Poster Presentation Lorne Infection and Immunity 2019

Role of IFNg induced genes in cell autonomous defence against Legionella (#171)

Linda Rafeld 1 2 , Sze Ying Ong 2 , Garrett NG 3 , Ian van Driel 3 , Elizabeth Hartland 2
  1. Department of Microbiology and Immunology, University of Melbourne, Melbourne, VIC, Australia
  2. Centre for Innate Immunity and Infectious Diseases, Hudson Institute of Medical Research, Melbourne, VIC, Australia
  3. Bio21 Molecular Science & Biotechnology Institute, University of Melbourne, Melbourne, VIC, Australia

Legionella are ubiquitous environmental organisms that cause Legionnaires’ disease in susceptible humans. During infection, Legionella establishes an intracellular niche, known as Legionella containing vacuole (LCV), in lung phagocytes. Biogenesis of the LCV is dependent on the Dot/Icm secretion system which translocates ~300 bacterial effectors into the host cells during Legionella infection. These effectors modulate the host metabolism and cell autonomous defence, in order to ensure intracellular survival and replication of the bacteria.

During Legionella infection the host mounts a strong inflammatory response, producing cytokines such as interferon-gamma (IFNg), to control the infection. We showed that IFNg is crucial for the clearance of L. pneumophila and L. longbeachae in C57BL/6 mice. This is because IFNg-/- mice are unable to control and clear a Legionella infection effectively. Similar disease progressions have been observed in IFNg-/- mice infected with Mycobacterium tuberculosis, Salmonella typhimurium, Leishmania major and Listeria monocytogenes. Therefore this study aims to further characterise the antimicrobial mechanisms of IFNg during Legionella infections.

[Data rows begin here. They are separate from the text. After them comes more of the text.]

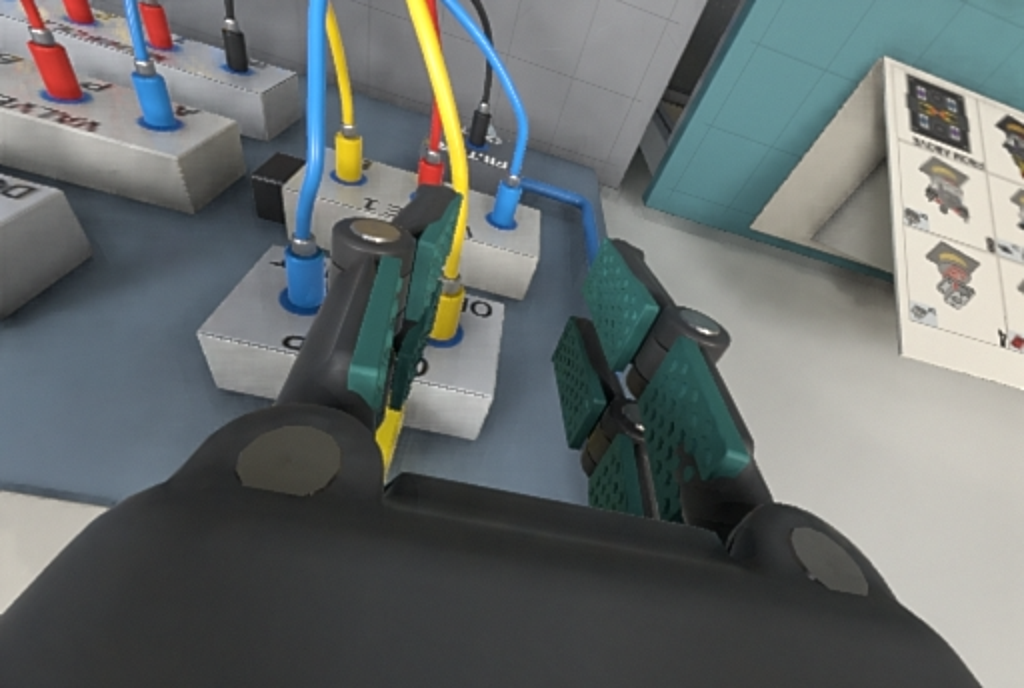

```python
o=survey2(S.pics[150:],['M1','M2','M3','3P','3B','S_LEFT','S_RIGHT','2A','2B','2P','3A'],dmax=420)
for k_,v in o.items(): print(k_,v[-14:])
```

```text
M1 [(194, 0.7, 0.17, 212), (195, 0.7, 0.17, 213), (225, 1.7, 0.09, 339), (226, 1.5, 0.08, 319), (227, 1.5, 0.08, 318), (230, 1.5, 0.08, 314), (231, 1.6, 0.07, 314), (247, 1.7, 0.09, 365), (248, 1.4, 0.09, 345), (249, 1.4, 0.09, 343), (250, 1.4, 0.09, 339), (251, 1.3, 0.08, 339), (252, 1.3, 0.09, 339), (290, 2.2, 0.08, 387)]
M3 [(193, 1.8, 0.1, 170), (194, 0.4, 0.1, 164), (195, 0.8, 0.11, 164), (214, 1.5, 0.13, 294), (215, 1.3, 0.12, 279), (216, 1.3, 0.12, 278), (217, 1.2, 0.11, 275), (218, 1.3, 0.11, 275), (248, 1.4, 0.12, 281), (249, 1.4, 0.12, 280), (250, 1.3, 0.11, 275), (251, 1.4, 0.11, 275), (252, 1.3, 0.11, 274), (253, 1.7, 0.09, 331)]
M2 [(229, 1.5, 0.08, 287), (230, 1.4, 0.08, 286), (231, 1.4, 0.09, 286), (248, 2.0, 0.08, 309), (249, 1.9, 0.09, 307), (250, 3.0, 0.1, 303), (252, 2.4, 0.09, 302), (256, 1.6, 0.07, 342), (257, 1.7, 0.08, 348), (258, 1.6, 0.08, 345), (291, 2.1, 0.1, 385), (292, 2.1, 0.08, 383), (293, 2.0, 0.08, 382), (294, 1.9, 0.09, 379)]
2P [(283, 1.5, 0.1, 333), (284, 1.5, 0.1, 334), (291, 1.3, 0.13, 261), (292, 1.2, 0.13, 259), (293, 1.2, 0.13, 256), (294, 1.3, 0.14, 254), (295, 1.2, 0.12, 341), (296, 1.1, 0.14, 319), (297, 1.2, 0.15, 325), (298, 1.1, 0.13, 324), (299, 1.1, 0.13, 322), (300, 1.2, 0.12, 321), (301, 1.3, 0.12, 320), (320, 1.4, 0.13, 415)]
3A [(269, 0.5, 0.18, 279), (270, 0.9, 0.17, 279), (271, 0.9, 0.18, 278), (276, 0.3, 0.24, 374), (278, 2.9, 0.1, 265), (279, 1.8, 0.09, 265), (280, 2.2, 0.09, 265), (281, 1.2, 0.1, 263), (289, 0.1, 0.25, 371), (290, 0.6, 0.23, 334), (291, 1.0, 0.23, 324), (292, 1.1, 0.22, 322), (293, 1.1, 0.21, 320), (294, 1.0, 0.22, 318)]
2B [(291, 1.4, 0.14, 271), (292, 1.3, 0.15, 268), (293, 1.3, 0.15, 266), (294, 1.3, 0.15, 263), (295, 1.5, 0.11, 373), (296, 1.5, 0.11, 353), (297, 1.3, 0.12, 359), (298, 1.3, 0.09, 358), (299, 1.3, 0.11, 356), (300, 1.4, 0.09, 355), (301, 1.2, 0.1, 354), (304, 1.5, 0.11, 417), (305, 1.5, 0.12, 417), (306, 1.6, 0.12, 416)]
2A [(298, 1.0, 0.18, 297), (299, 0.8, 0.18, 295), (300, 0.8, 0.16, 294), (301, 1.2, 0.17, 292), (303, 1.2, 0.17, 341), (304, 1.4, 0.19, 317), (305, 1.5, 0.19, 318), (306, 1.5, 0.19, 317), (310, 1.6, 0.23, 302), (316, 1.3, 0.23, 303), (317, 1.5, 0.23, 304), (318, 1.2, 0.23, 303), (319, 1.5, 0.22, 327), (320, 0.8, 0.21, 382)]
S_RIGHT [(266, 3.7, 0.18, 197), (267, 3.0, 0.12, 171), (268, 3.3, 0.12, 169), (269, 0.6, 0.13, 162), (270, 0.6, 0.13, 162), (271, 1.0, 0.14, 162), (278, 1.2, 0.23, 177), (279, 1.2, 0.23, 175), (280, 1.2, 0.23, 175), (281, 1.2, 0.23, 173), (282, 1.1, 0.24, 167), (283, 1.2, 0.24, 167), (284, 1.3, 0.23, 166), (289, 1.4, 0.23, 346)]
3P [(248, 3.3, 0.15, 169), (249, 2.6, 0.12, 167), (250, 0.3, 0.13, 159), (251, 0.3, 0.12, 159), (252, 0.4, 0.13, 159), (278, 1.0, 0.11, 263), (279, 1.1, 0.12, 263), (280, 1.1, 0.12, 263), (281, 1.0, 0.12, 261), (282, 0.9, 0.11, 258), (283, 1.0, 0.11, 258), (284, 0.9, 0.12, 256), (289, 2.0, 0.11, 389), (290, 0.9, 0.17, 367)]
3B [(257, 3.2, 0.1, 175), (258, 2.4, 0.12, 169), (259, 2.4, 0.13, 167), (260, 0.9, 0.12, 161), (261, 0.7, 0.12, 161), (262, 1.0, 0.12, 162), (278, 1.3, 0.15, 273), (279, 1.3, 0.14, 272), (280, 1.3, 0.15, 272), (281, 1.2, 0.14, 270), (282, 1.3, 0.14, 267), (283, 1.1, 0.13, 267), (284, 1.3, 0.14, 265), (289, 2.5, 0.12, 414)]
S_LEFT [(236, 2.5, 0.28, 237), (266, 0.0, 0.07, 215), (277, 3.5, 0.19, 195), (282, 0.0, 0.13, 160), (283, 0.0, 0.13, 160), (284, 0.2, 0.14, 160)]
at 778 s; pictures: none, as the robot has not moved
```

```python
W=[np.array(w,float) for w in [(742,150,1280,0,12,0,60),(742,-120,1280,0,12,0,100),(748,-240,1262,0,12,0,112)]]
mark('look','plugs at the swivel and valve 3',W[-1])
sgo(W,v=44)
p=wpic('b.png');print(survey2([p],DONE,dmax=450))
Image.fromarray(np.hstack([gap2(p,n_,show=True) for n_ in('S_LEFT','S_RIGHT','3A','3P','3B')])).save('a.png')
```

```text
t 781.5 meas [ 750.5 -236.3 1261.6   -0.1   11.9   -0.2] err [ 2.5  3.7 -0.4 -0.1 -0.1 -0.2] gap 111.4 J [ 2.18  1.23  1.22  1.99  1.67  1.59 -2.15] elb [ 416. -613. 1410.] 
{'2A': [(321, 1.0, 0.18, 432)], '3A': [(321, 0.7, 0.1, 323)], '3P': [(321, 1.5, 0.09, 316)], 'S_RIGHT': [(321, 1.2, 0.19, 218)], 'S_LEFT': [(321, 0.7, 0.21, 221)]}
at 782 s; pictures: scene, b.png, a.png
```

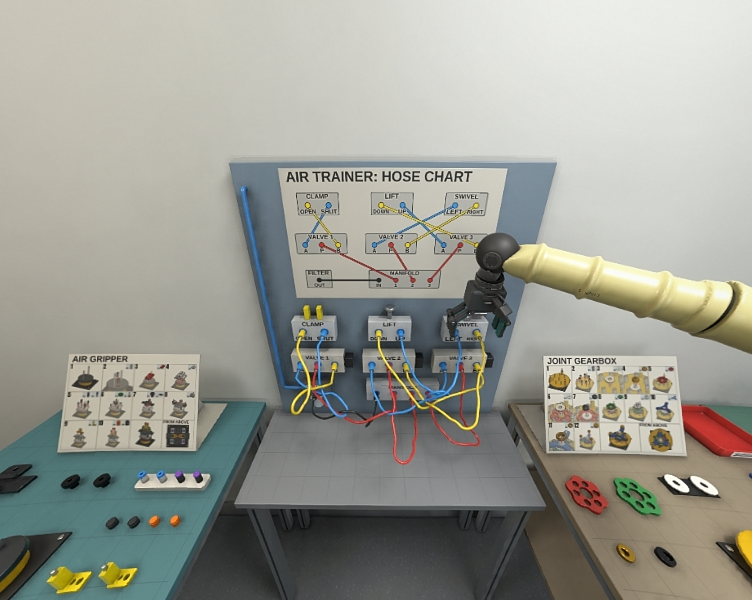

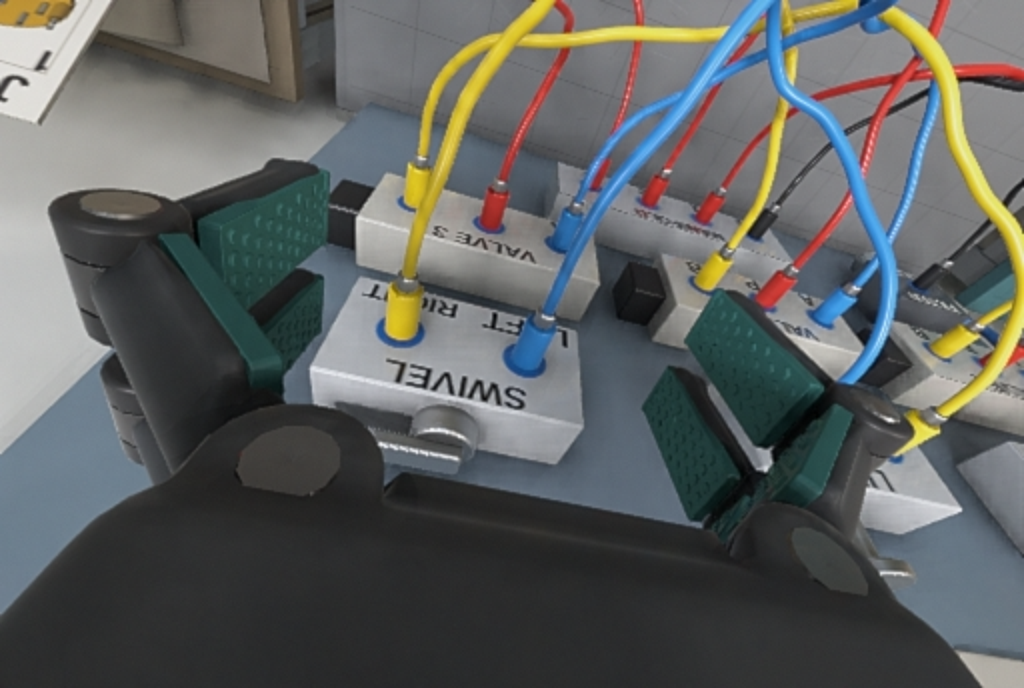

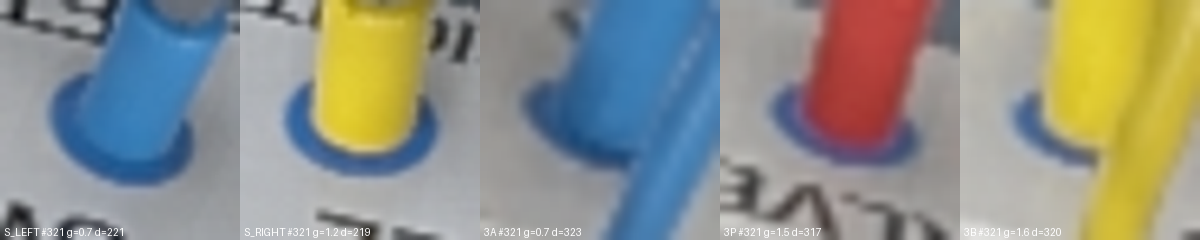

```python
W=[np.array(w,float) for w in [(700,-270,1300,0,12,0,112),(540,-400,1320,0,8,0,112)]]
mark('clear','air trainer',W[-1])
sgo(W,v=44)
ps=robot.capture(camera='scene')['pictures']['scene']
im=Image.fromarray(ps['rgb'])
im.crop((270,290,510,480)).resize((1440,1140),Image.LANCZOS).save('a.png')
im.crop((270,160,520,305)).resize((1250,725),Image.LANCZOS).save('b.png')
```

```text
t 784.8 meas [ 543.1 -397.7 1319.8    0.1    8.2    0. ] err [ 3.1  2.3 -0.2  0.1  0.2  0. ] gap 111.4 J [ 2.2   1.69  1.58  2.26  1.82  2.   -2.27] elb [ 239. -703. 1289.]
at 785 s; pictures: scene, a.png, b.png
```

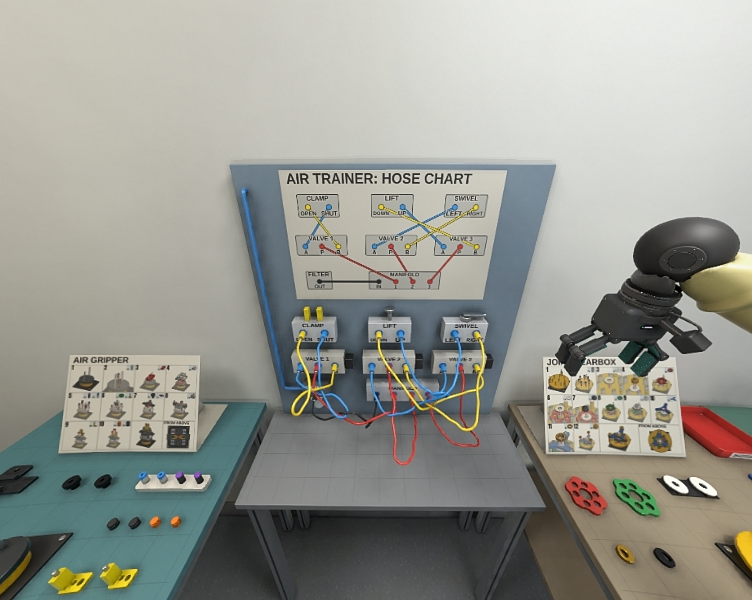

Preliminary results show that upon IFNg stimulation, we observe a significant reduction in levels of Dot/Icm translocated effector proteins in mouse macrophages. Since translocation of effectors into host cell is essential for the intracellular survival of Legionella, we aim to further characterise this phenomenon and identify IFNg stimulated factors that modulate the function of the Dot/Icm secretion system. In order to identify these factors, we will utilize a high–throughput CRISPR screen. For this purpose, macrophages in which IFNg induced genes have been knocked out individually will be infected with Legionella and the amount of effector proteins translocated into the host cells will be quantified. The identification of IFNg induced factors which inhibit the Dot/Icm effector translocation process will pave the way for development of new treatment strategies.